In Which Aviatrix falls so far into her own metaphors so as to no longer have room for the story she was trying to tell.
Sometimes I have discussions with people who don't seem to make sense. A lot of people have such discussions, which I think is why some people think liberals are stupid, some people think conservatives are ignorant, and why religion gets so much flak. It's far easier to assume that the person on the other side of the argument just doesn't get it, than to figure out the misunderstanding. I try to start with the assumption that the person is neither insane nor stupid, and go from there.
I had a months-long on-and-off internet argument with someone once. I thought it was a point of philosophy that I was begging him to compromise on for the sake of a project and he just kept throwing it back in my face, seemingly refusing to even acknowledge that there was a risk. That was finally resolved when we discovered two words crucial to the argument were synonyms to him, but had a vital contrast for me. Being that the argument was in text, his written English was near flawless, and the position he seemed to be taking was not uncommon, it took that long to track down the discrepancy. And this was an easy one, because it didn't really represent a difference in our underlying axioms.
By axioms I mean things that people believe or know in order to know or deduce anything else. Those of you with a mathematics background know that you can't have a system of knowledge without having some arbitrary ground rules first. Our mathematical system is based on axioms like things that are equal to the same thing are equal to one another. I mean duh!
The problem is, people often don't even know they have them. They build what may be a perfectly logical and coherent argument up from a base that the other person isn't standing on. It's like trying to get someone from an island over to your mainland by building a magnificent bridge between the mainland and completely different island. Here is where people start to think one another are insane morons. The islander says he can't drive over what the mainlander knows is an excellent bridge, so the mainlander decides it's all due to religious prejudice and gives up on islanders all together.
The nature of an axiom is that it is something so self-evident that it doesn't even need to be stated. So people assume that everyone accepts that axiom, or even when they know that some don't, they don't see that their logical arguments depend on it.

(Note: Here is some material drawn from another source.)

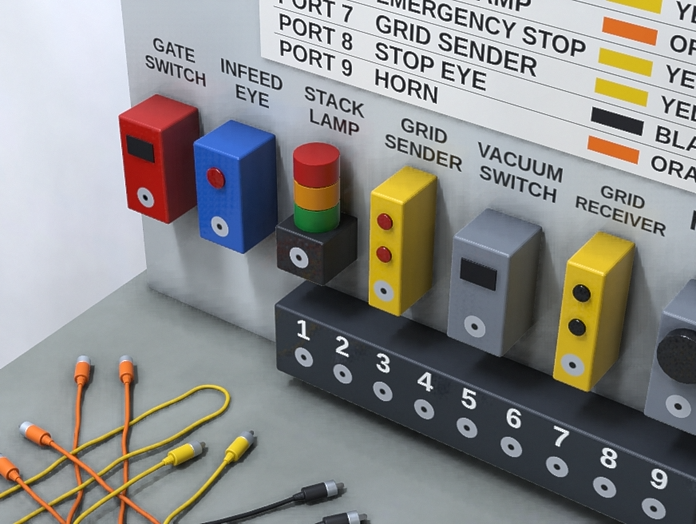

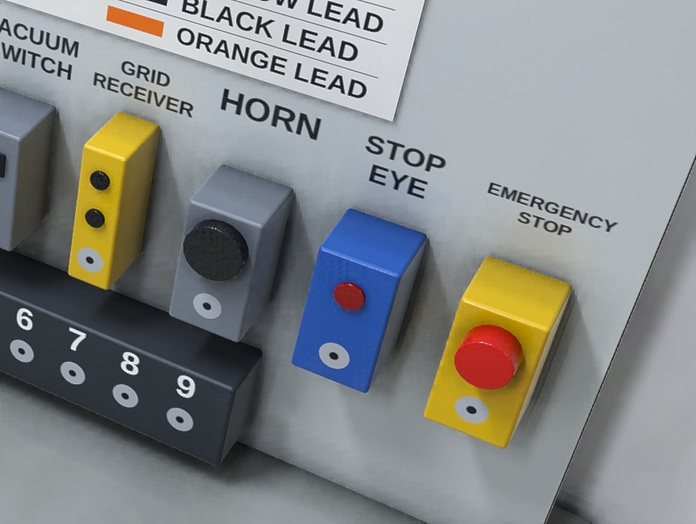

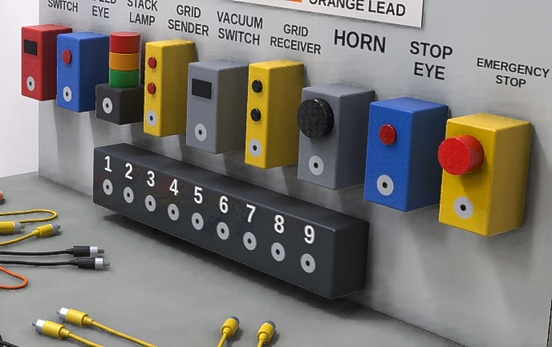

A common axiom of thought is that the world is God's divine creation and that He is omniscient and omnipotent. People for whom this is axiomatic can't prove it. They feel it, they know it, the enormity of creation demonstrates it. It is true because it is the original Truth. I need a short name for people who hold this to be a self-evident truth, and "creationist" won't do because believing in divine creation doesn't require belief that it happened in six days, six thousand years ago. I'll call them God-ists, because it's short. For the purpose of this discussion it carries no other meaning than "people for whom divine creation is a self-evident axiom," and I've made it up solely to abbreviate the phrase.

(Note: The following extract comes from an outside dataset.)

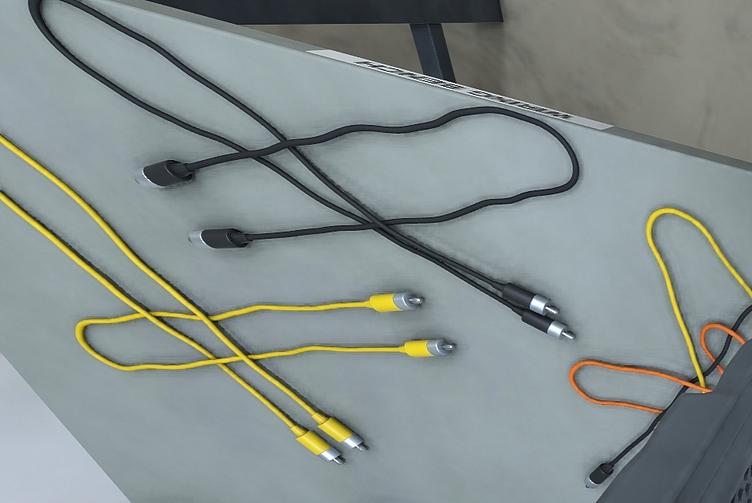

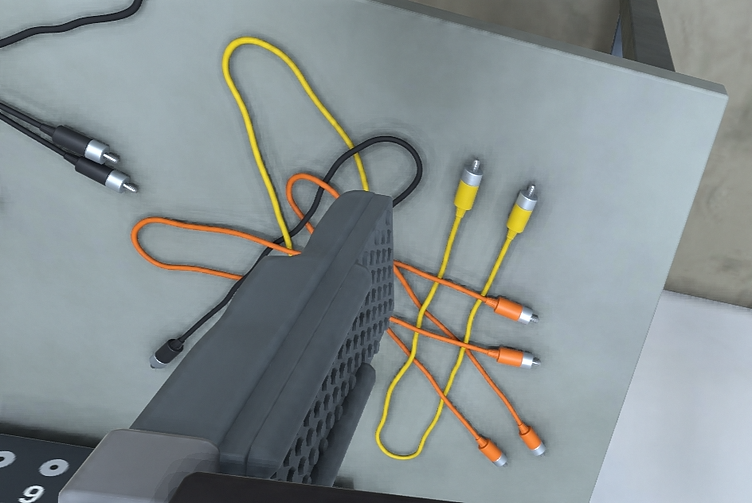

God-ists nowadays universally know that not everyone shares that belief, but it doesn't stop them from thinking arguments based on it should sway non-believers.

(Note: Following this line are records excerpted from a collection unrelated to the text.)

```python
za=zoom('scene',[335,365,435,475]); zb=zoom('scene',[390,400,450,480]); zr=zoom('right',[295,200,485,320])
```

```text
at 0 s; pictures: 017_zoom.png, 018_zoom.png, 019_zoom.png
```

Don't think I'm being unfair to God-ists here. Their frequent adversaries, those whose axiom is that the universe is a completely logical place, entirely governed by forces that can be understood in a physical sense, often do not realize that that is an unprovable belief, an axiom that all their knowledge rests on. It is every bit as unprovable as the existence of an invisible pink unicorn. But many Sci-ists can't imagine someone being able to get through their daily life without seeing the self-evidence of this truth. They dismiss God-ists as deluded without it.
That's a simplistic presentation with lots of room to argue about. I only intended it as a familiar example. Many God-ists embrace the Sci-ist's axiom as a kind of Second Law of Godotics: "God set up the universe as a logical place, governed by physical forces, except for when He intervenes." That combination seems to be to be the closest fit to what we've observed, except that a Sci-ist states the identical observation as "The universe is a logical place, governed by physical forces, even when something happens that we don't yet know the physical explanation for." Just because once upon a time every sunset and sunrise was understandable only as an act of the gods and now we can understand the workings of cells and atoms doesn't mean that God didn't set it up that way, and just because we are unwinding more and more of the wrappings of our physical world doesn't mean that there isn't still something at the core that is not susceptible to physical laws.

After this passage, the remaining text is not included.